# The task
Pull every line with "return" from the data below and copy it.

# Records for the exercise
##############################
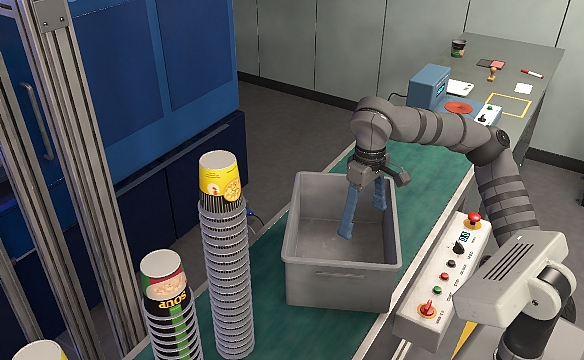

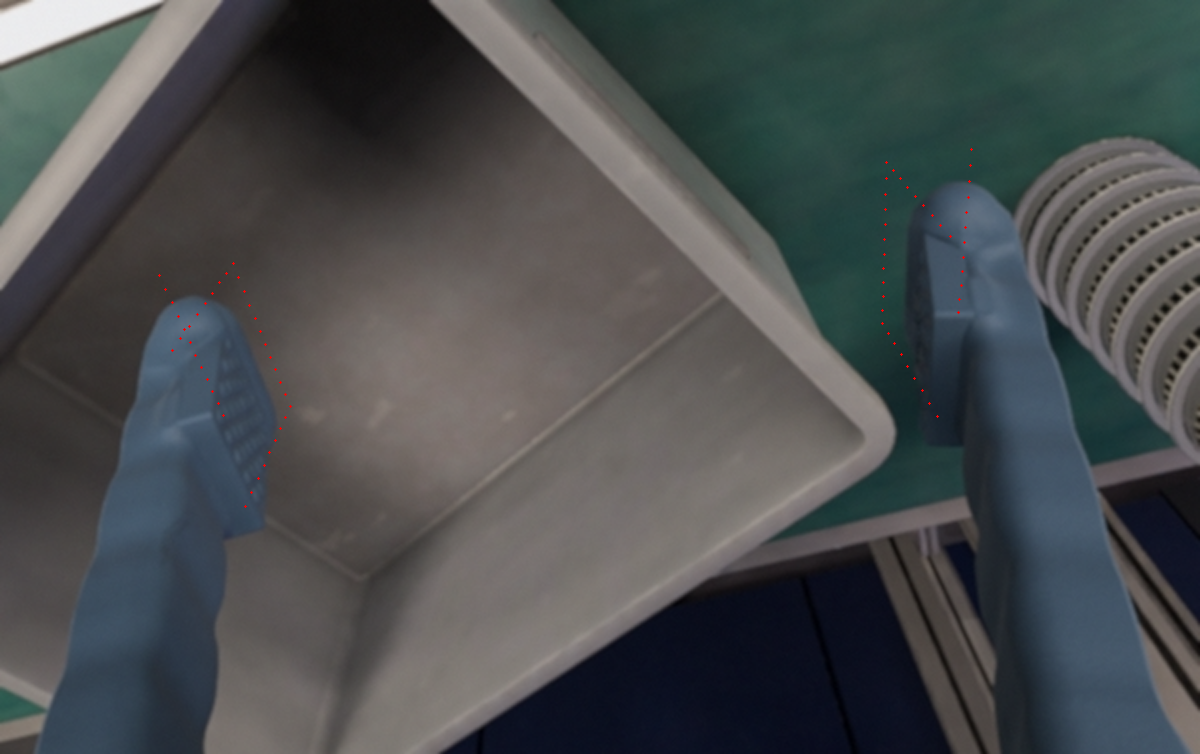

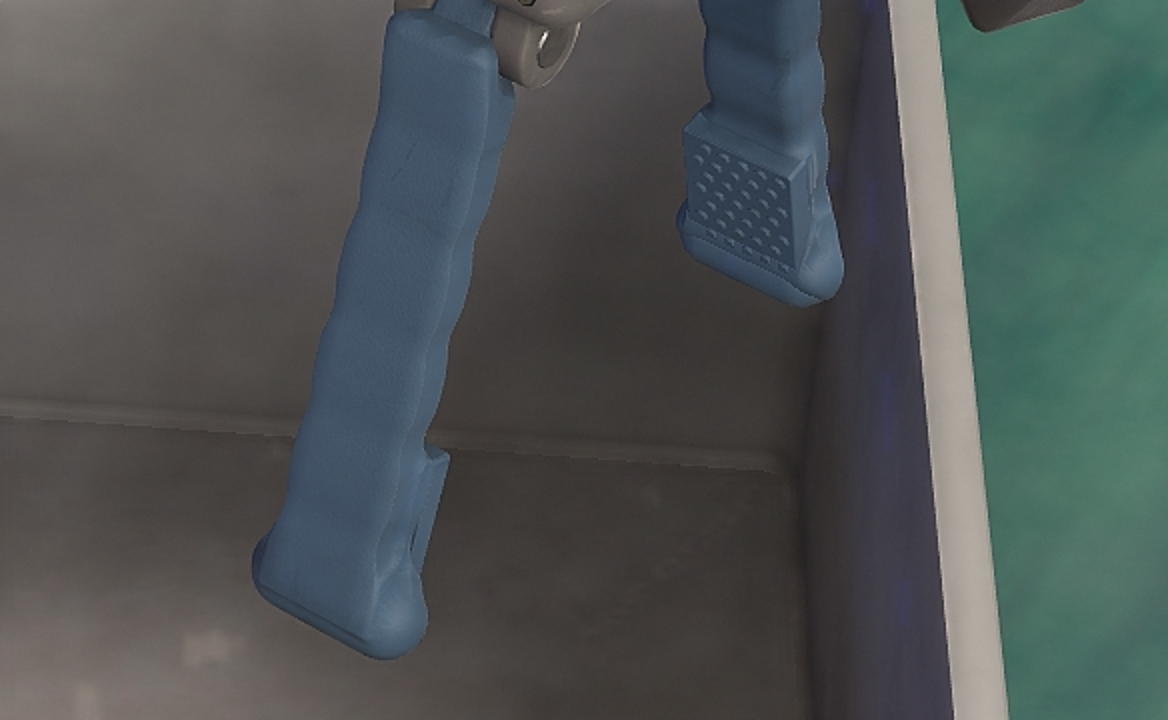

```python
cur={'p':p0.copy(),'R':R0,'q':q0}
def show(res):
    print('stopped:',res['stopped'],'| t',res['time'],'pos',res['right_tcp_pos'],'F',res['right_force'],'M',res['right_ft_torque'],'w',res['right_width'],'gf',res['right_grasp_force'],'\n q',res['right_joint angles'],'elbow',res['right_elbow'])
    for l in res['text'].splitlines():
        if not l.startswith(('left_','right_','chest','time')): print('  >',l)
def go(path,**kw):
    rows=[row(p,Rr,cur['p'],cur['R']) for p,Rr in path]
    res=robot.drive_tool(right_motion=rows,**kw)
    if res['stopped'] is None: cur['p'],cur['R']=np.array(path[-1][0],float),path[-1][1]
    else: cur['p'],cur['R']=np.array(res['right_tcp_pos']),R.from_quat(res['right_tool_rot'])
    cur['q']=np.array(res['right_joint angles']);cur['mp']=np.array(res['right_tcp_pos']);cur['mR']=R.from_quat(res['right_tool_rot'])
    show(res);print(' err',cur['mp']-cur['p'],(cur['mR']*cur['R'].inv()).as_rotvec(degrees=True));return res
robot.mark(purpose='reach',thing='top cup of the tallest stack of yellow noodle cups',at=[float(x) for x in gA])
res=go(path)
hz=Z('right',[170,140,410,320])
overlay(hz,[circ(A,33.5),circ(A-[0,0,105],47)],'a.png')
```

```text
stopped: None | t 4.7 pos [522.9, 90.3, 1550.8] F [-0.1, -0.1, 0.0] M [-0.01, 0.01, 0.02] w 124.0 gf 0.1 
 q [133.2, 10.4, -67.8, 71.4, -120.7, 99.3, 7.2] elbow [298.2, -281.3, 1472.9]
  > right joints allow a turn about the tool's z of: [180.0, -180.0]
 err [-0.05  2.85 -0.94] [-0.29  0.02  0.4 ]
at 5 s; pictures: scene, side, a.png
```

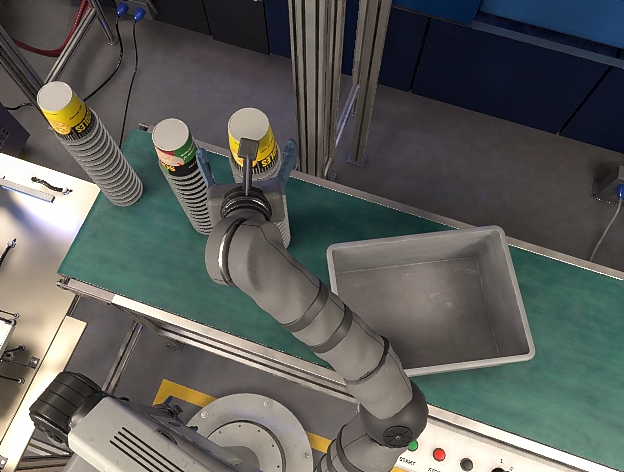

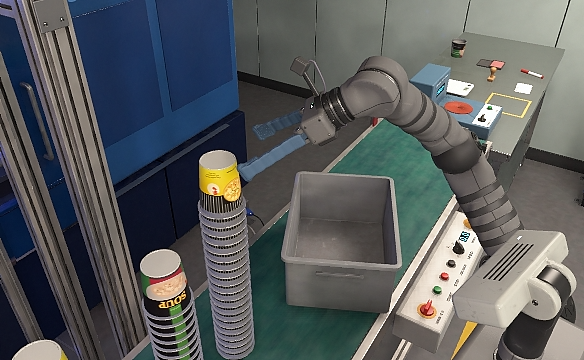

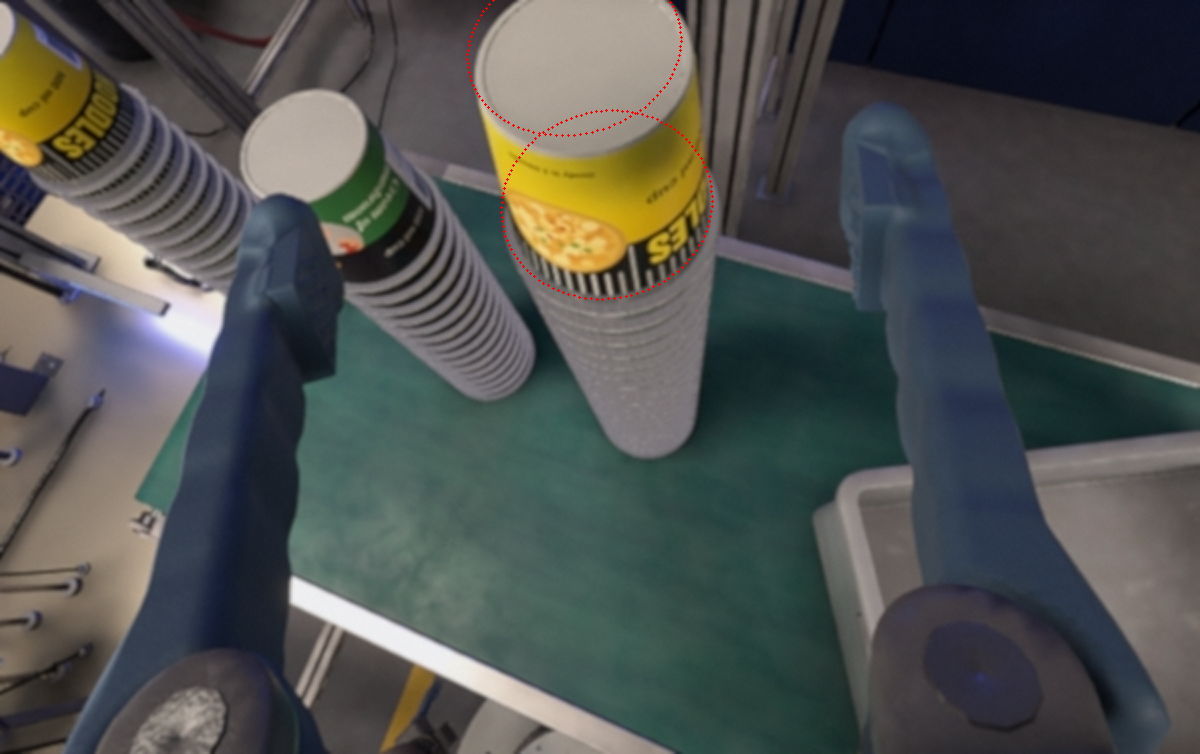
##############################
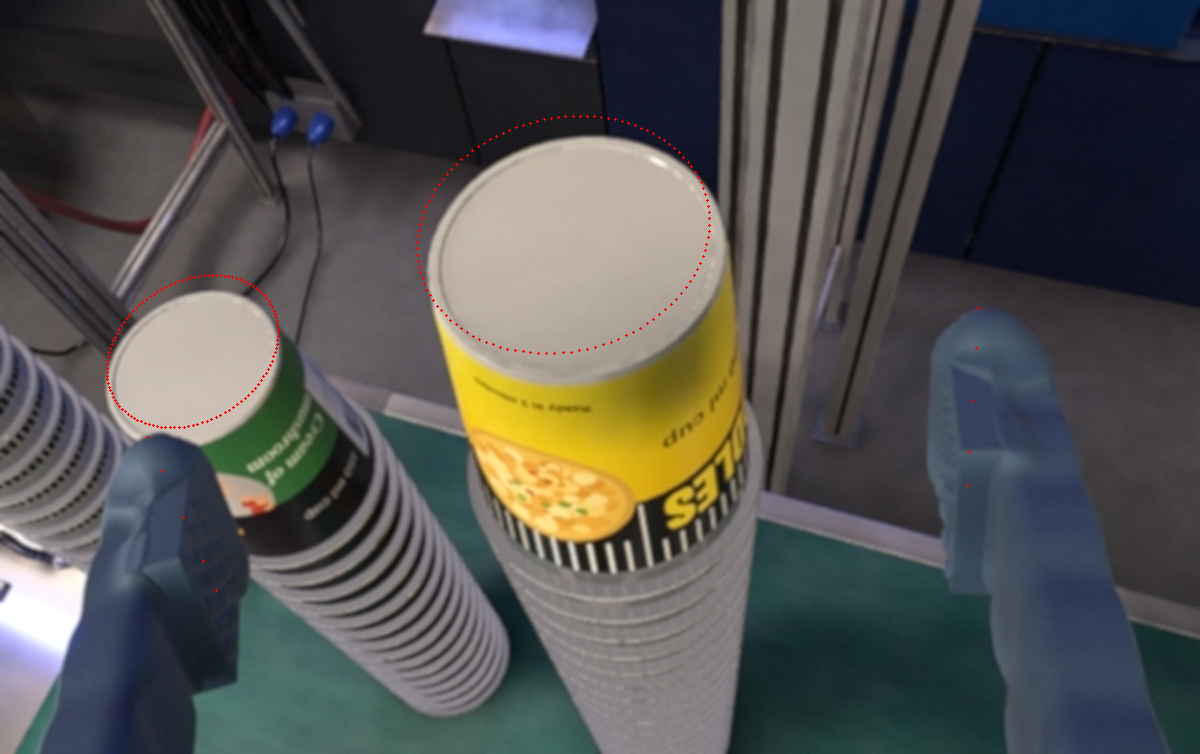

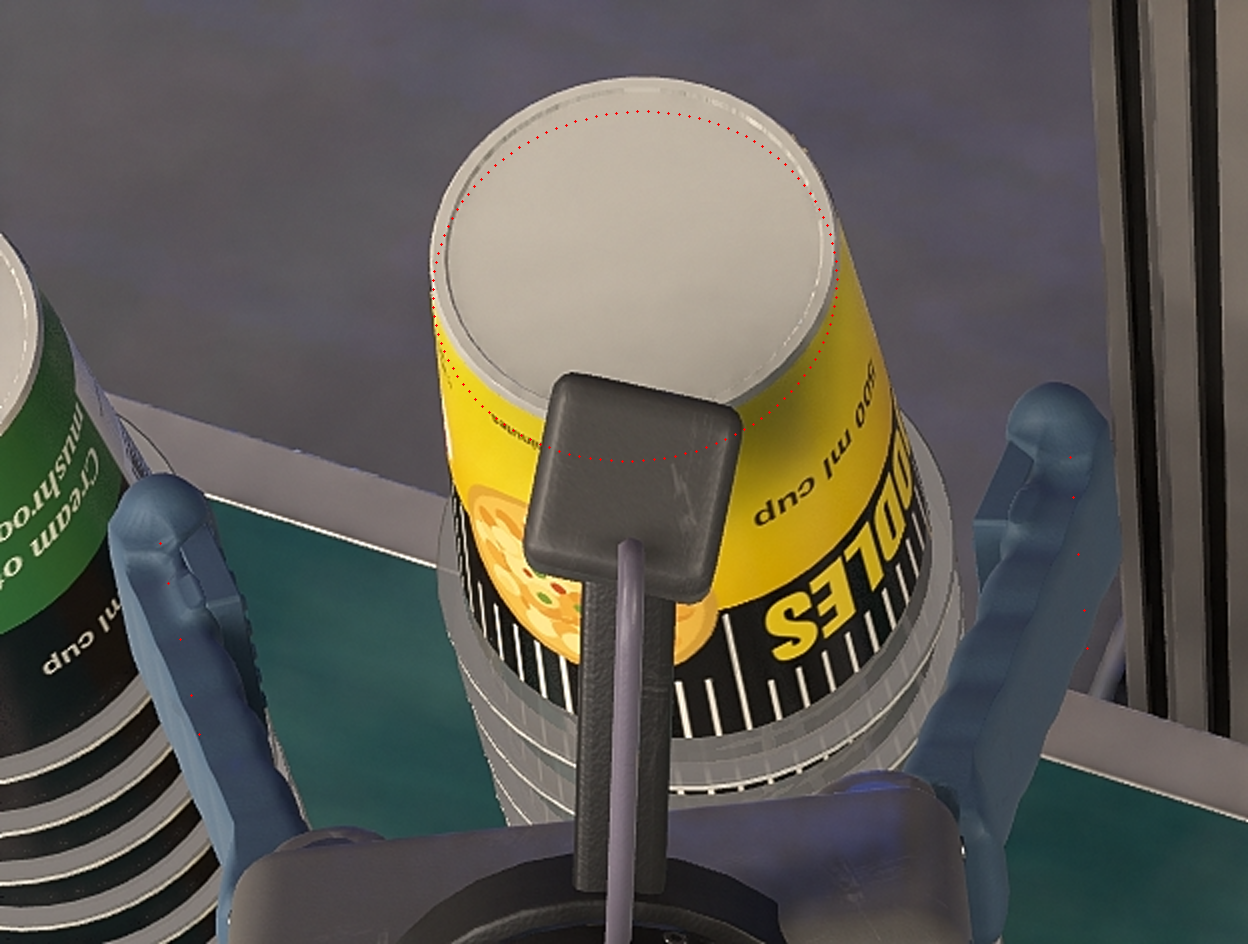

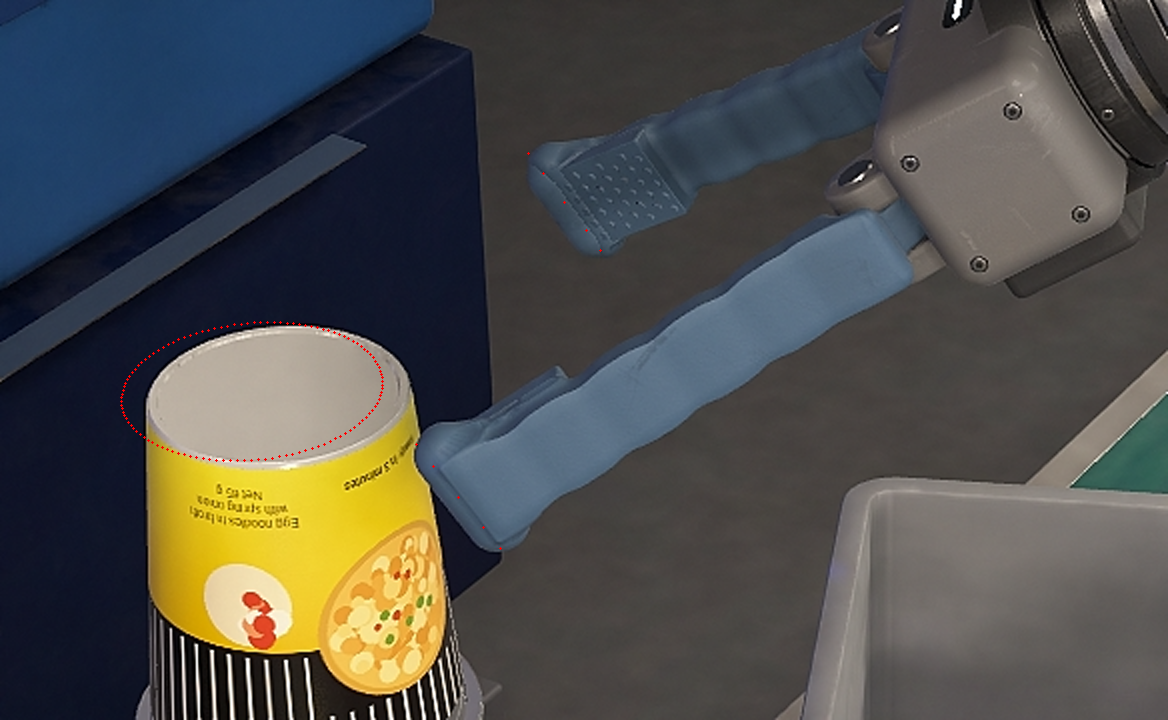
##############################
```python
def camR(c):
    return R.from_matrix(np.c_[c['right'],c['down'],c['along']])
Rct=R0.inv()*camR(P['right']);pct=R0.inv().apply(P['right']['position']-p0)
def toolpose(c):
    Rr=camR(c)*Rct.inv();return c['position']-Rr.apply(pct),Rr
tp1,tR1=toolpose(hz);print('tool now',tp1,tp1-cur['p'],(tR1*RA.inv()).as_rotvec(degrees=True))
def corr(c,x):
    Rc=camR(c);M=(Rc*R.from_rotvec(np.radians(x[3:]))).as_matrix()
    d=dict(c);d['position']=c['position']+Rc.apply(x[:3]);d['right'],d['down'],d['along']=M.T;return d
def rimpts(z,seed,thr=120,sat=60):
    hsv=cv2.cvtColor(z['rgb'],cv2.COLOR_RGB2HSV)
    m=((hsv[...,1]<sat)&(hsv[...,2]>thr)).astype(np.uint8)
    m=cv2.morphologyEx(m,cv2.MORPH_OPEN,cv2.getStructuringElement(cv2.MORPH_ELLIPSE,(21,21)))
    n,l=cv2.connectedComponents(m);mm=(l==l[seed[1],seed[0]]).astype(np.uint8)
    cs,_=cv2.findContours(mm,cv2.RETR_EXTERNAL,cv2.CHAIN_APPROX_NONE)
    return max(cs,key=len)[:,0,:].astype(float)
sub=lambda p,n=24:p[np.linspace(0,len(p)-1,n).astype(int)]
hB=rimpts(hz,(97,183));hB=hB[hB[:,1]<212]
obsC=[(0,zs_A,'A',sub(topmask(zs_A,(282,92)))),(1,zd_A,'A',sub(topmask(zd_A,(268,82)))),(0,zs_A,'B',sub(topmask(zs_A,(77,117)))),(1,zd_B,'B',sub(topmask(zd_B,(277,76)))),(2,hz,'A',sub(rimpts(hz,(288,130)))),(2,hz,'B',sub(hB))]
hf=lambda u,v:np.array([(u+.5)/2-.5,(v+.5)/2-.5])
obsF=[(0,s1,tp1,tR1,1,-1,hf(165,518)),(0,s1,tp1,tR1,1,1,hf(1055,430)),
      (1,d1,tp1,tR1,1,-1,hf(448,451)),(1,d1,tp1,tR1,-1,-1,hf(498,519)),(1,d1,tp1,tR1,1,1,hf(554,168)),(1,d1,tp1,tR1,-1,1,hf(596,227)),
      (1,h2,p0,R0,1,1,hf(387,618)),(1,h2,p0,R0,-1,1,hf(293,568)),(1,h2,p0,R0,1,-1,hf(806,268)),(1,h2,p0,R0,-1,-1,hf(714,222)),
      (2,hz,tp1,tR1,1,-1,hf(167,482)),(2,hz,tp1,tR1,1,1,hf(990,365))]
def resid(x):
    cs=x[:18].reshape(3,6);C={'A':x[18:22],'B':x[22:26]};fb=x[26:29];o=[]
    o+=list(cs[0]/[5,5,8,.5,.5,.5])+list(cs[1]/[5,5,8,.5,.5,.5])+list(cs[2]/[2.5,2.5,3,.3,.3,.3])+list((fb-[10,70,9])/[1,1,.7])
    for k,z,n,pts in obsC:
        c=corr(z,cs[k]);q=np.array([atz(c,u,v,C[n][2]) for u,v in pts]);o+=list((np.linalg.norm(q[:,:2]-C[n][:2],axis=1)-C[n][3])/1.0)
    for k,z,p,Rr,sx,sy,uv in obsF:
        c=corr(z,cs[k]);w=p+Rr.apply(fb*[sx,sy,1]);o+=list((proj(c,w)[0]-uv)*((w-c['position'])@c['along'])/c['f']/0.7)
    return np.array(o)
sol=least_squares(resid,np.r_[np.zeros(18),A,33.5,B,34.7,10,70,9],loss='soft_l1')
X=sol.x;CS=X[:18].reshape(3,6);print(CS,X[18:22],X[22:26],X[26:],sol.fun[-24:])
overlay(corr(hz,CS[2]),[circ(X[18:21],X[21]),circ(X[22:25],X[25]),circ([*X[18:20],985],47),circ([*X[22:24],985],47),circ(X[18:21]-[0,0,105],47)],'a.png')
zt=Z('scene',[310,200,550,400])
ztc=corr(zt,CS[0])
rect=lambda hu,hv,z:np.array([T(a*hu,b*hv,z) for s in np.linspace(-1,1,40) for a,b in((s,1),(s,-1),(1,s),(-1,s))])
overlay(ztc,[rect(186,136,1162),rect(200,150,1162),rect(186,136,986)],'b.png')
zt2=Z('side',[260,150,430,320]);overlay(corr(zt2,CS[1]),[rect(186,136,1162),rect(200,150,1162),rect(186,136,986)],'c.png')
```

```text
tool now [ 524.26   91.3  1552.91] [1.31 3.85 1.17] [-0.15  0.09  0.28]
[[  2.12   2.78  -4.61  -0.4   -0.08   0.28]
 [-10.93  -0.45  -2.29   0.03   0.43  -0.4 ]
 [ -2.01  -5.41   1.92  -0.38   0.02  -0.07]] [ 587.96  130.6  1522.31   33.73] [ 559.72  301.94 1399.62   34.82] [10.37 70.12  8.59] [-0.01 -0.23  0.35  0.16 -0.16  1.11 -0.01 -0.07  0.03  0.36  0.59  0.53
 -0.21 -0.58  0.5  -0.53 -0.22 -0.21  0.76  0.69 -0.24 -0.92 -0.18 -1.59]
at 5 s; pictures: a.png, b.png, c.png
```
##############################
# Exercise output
    show(res);print(' err',cur['mp']-cur['p'],(cur['mR']*cur['R'].inv()).as_rotvec(degrees=True));return res
    return R.from_matrix(np.c_[c['right'],c['down'],c['along']])
    Rr=camR(c)*Rct.inv();return c['position']-Rr.apply(pct),Rr
    d=dict(c);d['position']=c['position']+Rc.apply(x[:3]);d['right'],d['down'],d['along']=M.T;return d
    return max(cs,key=len)[:,0,:].astype(float)
    return np.array(o)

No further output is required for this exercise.